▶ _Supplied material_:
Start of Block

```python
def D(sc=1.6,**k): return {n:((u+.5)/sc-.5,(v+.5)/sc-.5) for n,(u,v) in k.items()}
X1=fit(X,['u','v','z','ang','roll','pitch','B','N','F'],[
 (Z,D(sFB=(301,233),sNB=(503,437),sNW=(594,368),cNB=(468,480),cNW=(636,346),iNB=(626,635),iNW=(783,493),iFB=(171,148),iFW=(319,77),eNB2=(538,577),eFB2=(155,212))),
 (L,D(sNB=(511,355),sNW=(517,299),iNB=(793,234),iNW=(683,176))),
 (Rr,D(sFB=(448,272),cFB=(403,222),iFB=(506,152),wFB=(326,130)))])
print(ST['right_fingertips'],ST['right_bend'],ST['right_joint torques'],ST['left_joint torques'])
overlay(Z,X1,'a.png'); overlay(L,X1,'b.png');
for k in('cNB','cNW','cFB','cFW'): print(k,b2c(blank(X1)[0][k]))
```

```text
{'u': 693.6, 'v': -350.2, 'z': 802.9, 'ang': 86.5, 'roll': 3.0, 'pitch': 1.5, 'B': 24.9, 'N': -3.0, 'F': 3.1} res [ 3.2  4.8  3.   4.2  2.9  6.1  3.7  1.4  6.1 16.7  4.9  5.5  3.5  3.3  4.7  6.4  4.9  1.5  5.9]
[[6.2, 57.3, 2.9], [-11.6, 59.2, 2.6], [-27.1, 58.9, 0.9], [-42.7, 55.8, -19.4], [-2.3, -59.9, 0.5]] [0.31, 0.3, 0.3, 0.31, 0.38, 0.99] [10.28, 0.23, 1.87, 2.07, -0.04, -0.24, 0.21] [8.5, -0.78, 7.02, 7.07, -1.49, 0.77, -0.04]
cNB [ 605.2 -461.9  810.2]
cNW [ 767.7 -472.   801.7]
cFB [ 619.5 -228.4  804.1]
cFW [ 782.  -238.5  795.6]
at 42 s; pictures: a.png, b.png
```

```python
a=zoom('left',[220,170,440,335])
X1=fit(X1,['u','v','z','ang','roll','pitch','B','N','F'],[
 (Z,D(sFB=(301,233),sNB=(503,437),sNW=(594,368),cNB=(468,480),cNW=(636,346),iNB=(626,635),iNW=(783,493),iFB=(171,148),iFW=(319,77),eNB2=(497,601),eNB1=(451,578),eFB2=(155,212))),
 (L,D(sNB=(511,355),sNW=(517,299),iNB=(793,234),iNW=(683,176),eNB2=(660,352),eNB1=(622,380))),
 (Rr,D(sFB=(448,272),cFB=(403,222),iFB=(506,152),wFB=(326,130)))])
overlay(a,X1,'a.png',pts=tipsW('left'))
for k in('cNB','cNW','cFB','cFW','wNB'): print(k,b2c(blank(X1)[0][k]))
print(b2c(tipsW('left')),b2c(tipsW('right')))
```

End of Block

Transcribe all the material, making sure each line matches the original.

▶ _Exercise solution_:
```python
def D(sc=1.6,**k): return {n:((u+.5)/sc-.5,(v+.5)/sc-.5) for n,(u,v) in k.items()}
X1=fit(X,['u','v','z','ang','roll','pitch','B','N','F'],[
 (Z,D(sFB=(301,233),sNB=(503,437),sNW=(594,368),cNB=(468,480),cNW=(636,346),iNB=(626,635),iNW=(783,493),iFB=(171,148),iFW=(319,77),eNB2=(538,577),eFB2=(155,212))),
 (L,D(sNB=(511,355),sNW=(517,299),iNB=(793,234),iNW=(683,176))),
 (Rr,D(sFB=(448,272),cFB=(403,222),iFB=(506,152),wFB=(326,130)))])
print(ST['right_fingertips'],ST['right_bend'],ST['right_joint torques'],ST['left_joint torques'])
overlay(Z,X1,'a.png'); overlay(L,X1,'b.png');
for k in('cNB','cNW','cFB','cFW'): print(k,b2c(blank(X1)[0][k]))
```

```text
{'u': 693.6, 'v': -350.2, 'z': 802.9, 'ang': 86.5, 'roll': 3.0, 'pitch': 1.5, 'B': 24.9, 'N': -3.0, 'F': 3.1} res [ 3.2  4.8  3.   4.2  2.9  6.1  3.7  1.4  6.1 16.7  4.9  5.5  3.5  3.3  4.7  6.4  4.9  1.5  5.9]
[[6.2, 57.3, 2.9], [-11.6, 59.2, 2.6], [-27.1, 58.9, 0.9], [-42.7, 55.8, -19.4], [-2.3, -59.9, 0.5]] [0.31, 0.3, 0.3, 0.31, 0.38, 0.99] [10.28, 0.23, 1.87, 2.07, -0.04, -0.24, 0.21] [8.5, -0.78, 7.02, 7.07, -1.49, 0.77, -0.04]
cNB [ 605.2 -461.9  810.2]
cNW [ 767.7 -472.   801.7]
cFB [ 619.5 -228.4  804.1]
cFW [ 782.  -238.5  795.6]
at 42 s; pictures: a.png, b.png
```

```python
a=zoom('left',[220,170,440,335])
X1=fit(X1,['u','v','z','ang','roll','pitch','B','N','F'],[
 (Z,D(sFB=(301,233),sNB=(503,437),sNW=(594,368),cNB=(468,480),cNW=(636,346),iNB=(626,635),iNW=(783,493),iFB=(171,148),iFW=(319,77),eNB2=(497,601),eNB1=(451,578),eFB2=(155,212))),
 (L,D(sNB=(511,355),sNW=(517,299),iNB=(793,234),iNW=(683,176),eNB2=(660,352),eNB1=(622,380))),
 (Rr,D(sFB=(448,272),cFB=(403,222),iFB=(506,152),wFB=(326,130)))])
overlay(a,X1,'a.png',pts=tipsW('left'))
for k in('cNB','cNW','cFB','cFW','wNB'): print(k,b2c(blank(X1)[0][k]))
print(b2c(tipsW('left')),b2c(tipsW('right')))
```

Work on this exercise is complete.